You do have to take care of the ABA problem - if you access memory using an index that became invalid before and another object is using instead, you will have some weird hard-to-debug logic errors (worse than use-after-free, since even Valgrind can't save you). To prevent this you need another generational counter to store along with your id (which is either incremented for every usage or assigned a random hash)

adrian_b 5 days ago | parent [-]

This matters only for shared data structures. It is irrelevant for thread-local data.

For shared data structures, you have more to worry about, so regardless if you use indices or pointers you must use either atomic operations or means to ensure exclusive access to the entire data structure or means to detect the need for retries when using optimistic accesses.

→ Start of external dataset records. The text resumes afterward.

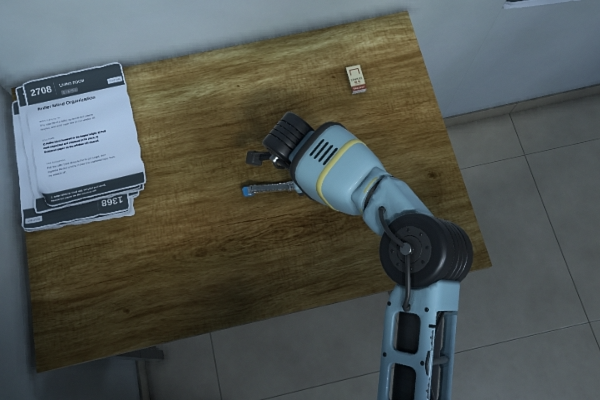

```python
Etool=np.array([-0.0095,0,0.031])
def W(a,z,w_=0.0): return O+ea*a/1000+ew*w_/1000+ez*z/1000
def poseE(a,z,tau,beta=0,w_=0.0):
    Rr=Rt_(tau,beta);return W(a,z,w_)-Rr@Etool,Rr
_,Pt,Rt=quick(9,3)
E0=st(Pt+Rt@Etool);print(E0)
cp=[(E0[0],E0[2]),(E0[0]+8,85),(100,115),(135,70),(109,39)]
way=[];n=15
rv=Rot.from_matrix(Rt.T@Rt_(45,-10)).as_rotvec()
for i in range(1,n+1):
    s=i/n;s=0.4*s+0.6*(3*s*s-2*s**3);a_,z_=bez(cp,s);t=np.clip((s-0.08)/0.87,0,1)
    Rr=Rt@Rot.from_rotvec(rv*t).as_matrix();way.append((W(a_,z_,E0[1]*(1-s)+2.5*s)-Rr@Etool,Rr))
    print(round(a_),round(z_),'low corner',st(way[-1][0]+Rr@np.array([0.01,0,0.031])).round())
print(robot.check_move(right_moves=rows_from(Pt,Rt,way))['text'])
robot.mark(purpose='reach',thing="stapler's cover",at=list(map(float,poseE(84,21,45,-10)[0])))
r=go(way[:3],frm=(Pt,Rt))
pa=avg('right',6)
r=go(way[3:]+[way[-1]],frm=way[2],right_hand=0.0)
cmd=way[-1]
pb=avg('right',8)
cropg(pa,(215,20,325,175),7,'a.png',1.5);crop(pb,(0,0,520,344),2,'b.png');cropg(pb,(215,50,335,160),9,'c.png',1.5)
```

kazinator 5 days ago | parent [-]

Well, solving/mitigating the ABA ambiguity can debug use-after-free errors in single-threaded programs also. Because when a pointer A is freed to B, and then recycled again for a new object, we can make it into a different pointer A' (e.g. with a tagging scheme). So then when the old A pointer copies are lingering around, we can tell they are invalid due to having the wrong tag.

Solving ABA is probably a point in favor of indices (if we are working in a higher level language) because their type supports the bit operations for tagging. However, some hardware has support for hardware tagging for pointers. E.g. ARM; Android uses it.

adrian_b 5 days ago | parent [-]

With indices what you say can be implemented trivially, much simpler than with pointers, by always incrementing a reallocated index (i.e. an index extracted from the free list) with the array size and always addressing the array with the indices modulo the array size.

With the array size chosen to be a power of two, this adds negligible overhead in time and no overhead in space.

duped 5 days ago | parent [-]

That's equivalent to packing two counters into one.

adrian_b 5 days ago | parent [-]

True.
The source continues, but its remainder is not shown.